Вдоль трассы американских горок толпа была совсем редкой. Болиды с ужасающим грохотом проносились по рельсам, трассу раскачивало, и «рядовые самаритяне» старались держаться от американских горок подальше. Странно, в общем-то – как с качелей улететь с выкидоном в неизвестность, так, пожалуйста, будьте любезны, а тут…
Я остановился у лотка, на котором были расставлены стаканчики с бесплатным, как и всё здесь, мороженым, хотел взять стаканчик, да так и застыл с протянутой рукой. А не напоминаю ли я тех самых пришельцев, которые при виде Пифагоровых штанов катаются по земле в пароксизме смеха? Быть может, я сейчас прохожу какой-то мудрёный тест на разумность и не могу понять, что за «штаны» мне демонстрируют?

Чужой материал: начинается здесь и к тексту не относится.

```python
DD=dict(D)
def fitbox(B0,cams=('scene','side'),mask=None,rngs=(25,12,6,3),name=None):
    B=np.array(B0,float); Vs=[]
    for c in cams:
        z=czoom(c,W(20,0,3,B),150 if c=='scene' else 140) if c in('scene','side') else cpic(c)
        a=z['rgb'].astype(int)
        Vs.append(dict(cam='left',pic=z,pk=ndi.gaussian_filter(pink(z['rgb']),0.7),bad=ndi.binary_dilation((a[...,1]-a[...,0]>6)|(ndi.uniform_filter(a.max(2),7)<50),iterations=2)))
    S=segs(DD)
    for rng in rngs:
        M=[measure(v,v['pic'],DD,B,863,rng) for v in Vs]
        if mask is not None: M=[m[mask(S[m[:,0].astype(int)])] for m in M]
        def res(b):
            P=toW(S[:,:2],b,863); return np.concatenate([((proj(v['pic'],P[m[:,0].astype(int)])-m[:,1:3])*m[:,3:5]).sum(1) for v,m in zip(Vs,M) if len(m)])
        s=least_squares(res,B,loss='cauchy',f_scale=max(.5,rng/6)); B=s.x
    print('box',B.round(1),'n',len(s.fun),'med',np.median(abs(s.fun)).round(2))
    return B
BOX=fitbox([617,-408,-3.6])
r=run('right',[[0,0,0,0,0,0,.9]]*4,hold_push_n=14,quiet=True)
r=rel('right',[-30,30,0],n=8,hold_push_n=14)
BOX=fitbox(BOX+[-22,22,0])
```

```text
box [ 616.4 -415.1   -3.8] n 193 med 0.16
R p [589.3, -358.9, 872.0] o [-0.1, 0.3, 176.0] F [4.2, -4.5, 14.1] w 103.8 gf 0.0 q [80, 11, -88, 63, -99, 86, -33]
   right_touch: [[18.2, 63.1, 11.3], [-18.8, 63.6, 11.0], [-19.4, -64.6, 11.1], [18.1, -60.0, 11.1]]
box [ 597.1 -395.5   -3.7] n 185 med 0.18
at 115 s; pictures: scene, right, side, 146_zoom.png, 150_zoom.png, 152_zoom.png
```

Кто-то затеребил за рукав, я обернулся и увидел оливково-коричневую гигантскую сколопендру. Половина длинного сегментарного тела вытянулась над землёй и пританцовывала на многочисленных губоножках, другая половина приняла вертикальное положение, так что приплюснутая голова с десятком маленьких чёрных глаз у основания мелко подрагивающих антенн была на уровне моей.
– А позолоти ручку, милок, я тебе всю правду расскажу, – предложила сколопендра. – Что было, что есть, что будет, ничего не утаю.
Губоножки вертикальной части сколопендры беспрестанно шевелились в воздухе, громадные ногочелюсти двигались не в такт словам. Как будто сколопендра хотела меня схватить и зажевать. Милое создание…
Я тупо посмотрел на её губоножки, на ногочелюсти, заглянул в тёмные неподвижные глаза. По рельсам с грохотом промчался болид американских горок и привёл меня в чувство.
– Тут всё бесплатно, – нашёлся я, надеясь, что сколопендра прекратит цыганить и уберётся восвояси. Не верил я в кровожадные наклонности пришельцев, однако вид сколопендры не внушал симпатии.
– Тогда плюнь на руку, – неожиданно предложила сколопендра, протягивая ко мне сразу несколько губоножек с повёрнутыми вверх узкими то ли ладонями, то ли ступнями.
Я подумал. Темнота глаз сколопендры была сродни темноте зева «Пещеры Ужасов», и от их пристального неподвижного взгляда тянуло холодом оружейного дула. Десятка оружейных дул.
Пришлось плюнуть. Жалко, что ли, если пришелец столь убедительно настаивает?
Плевок не долетел до протянутых губоножек пару сантиметров, завис в воздухе, сплющился, а затем с сухим характерным потрескиванием закристаллизовался в ледяную монету. Сколопендра приподняла ледышку повыше, из её глаз выпрыгнули тоненькие рубиновые лучики, быстро почёркали по ледышке, будто сканируя, и исчезли.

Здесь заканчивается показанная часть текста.